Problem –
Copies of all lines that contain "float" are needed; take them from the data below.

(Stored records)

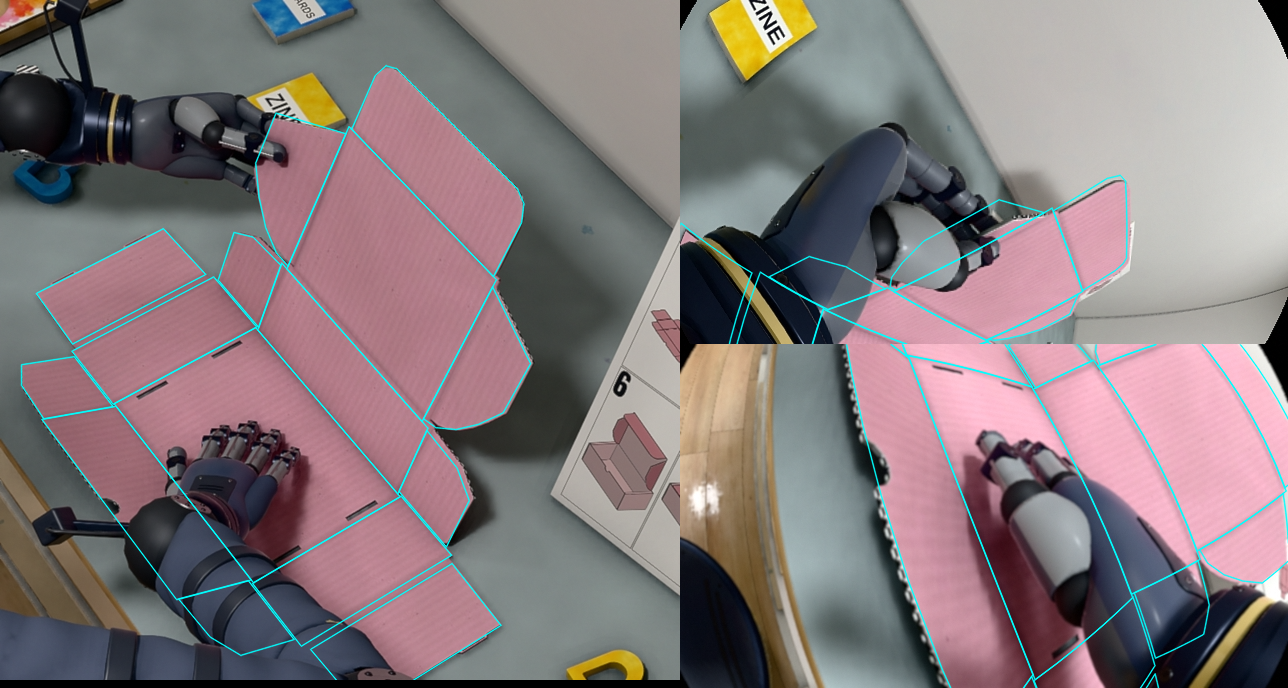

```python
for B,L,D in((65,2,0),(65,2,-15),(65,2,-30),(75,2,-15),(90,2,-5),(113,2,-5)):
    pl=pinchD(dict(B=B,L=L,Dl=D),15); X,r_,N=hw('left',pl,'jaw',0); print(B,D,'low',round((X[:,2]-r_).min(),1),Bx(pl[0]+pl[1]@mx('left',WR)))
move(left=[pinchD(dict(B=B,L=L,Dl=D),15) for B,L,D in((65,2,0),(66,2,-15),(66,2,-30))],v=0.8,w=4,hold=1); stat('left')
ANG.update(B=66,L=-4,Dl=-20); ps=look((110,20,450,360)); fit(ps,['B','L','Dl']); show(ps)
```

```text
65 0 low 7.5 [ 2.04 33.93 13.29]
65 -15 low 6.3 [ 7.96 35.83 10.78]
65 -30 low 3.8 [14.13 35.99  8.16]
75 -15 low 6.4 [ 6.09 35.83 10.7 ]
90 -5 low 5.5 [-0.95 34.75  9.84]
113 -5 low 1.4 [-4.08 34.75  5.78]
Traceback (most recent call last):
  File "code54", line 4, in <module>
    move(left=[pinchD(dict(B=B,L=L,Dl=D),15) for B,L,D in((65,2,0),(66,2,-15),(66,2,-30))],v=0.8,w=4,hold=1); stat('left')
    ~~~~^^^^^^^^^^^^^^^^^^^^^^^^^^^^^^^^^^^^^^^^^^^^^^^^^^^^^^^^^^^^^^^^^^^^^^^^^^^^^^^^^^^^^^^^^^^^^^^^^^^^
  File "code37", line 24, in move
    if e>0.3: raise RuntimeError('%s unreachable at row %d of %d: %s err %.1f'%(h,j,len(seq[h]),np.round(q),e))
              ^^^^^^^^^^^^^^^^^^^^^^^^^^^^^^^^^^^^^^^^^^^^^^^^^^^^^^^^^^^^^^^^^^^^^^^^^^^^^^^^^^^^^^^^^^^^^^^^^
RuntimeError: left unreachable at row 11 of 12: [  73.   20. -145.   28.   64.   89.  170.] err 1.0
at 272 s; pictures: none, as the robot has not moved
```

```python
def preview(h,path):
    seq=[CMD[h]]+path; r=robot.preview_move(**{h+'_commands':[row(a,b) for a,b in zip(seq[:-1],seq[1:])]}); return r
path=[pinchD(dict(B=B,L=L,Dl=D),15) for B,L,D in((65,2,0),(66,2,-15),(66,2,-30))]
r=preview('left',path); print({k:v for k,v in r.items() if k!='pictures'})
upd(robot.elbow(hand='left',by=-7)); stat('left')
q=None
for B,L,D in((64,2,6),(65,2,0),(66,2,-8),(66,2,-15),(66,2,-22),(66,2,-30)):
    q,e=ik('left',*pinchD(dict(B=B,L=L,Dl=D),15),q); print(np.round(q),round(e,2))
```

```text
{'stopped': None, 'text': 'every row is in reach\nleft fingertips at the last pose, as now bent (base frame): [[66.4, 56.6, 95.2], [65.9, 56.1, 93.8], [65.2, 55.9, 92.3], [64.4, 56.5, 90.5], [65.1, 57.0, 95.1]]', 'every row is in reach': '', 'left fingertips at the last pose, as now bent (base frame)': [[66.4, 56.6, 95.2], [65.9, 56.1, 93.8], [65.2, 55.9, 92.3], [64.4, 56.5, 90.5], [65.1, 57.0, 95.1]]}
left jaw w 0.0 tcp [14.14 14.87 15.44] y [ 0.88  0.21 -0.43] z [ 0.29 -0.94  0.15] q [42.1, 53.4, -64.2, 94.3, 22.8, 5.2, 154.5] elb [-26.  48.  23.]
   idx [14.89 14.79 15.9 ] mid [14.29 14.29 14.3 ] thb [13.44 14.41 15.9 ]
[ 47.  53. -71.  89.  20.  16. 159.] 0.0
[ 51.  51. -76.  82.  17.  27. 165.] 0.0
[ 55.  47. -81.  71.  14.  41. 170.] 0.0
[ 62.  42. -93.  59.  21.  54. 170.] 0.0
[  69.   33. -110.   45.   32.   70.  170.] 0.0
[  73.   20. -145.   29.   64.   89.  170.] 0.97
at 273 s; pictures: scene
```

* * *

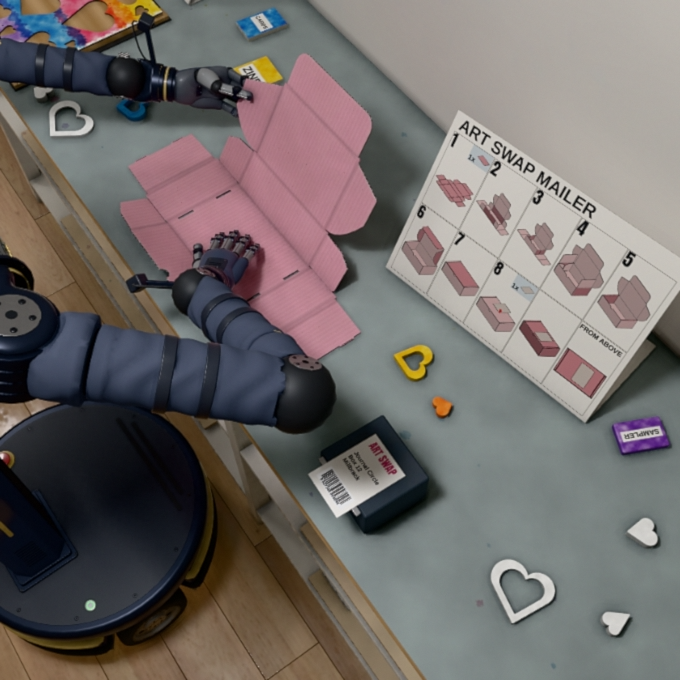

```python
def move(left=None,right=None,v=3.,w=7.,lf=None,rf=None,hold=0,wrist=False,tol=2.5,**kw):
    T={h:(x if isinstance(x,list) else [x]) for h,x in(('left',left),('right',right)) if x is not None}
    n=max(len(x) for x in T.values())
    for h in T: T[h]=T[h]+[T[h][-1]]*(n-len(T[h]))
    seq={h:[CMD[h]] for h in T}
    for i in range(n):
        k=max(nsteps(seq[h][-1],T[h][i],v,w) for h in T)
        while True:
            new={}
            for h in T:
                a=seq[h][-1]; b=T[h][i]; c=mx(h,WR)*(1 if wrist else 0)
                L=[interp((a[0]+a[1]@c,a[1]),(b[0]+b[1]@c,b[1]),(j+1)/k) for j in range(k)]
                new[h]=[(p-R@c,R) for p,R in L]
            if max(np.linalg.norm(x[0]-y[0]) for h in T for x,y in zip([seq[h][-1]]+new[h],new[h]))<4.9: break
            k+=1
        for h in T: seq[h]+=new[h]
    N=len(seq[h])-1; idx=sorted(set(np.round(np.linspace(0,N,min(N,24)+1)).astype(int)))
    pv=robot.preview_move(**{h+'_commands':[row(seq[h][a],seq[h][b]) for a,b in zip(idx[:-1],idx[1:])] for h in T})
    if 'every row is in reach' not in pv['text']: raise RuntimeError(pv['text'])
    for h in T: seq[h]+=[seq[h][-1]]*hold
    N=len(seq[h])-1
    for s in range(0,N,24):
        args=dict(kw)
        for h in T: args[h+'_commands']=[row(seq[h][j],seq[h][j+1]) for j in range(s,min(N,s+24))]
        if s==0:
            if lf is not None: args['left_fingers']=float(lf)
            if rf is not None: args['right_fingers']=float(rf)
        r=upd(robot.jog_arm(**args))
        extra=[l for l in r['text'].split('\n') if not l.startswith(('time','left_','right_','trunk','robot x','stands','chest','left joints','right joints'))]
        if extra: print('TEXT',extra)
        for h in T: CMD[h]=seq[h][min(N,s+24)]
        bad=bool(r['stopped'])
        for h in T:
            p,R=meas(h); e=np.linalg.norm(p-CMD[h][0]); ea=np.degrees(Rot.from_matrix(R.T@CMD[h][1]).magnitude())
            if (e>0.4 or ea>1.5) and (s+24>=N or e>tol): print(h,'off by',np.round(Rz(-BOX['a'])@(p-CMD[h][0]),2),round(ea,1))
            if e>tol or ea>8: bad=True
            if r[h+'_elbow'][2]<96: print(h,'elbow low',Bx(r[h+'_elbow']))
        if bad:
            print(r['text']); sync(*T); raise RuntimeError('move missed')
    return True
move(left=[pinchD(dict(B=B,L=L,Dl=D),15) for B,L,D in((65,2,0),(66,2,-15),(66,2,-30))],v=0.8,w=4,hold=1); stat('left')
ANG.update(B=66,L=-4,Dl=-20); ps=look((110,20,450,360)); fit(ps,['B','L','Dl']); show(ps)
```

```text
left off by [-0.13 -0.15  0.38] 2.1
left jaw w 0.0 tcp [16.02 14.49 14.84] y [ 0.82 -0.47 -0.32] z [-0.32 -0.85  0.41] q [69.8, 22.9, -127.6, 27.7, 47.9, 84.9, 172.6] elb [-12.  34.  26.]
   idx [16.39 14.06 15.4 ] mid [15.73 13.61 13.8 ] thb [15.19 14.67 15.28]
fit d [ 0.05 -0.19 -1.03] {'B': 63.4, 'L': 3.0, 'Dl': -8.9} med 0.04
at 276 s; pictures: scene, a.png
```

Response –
            if lf is not None: args['left_fingers']=float(lf)
            if rf is not None: args['right_fingers']=float(rf)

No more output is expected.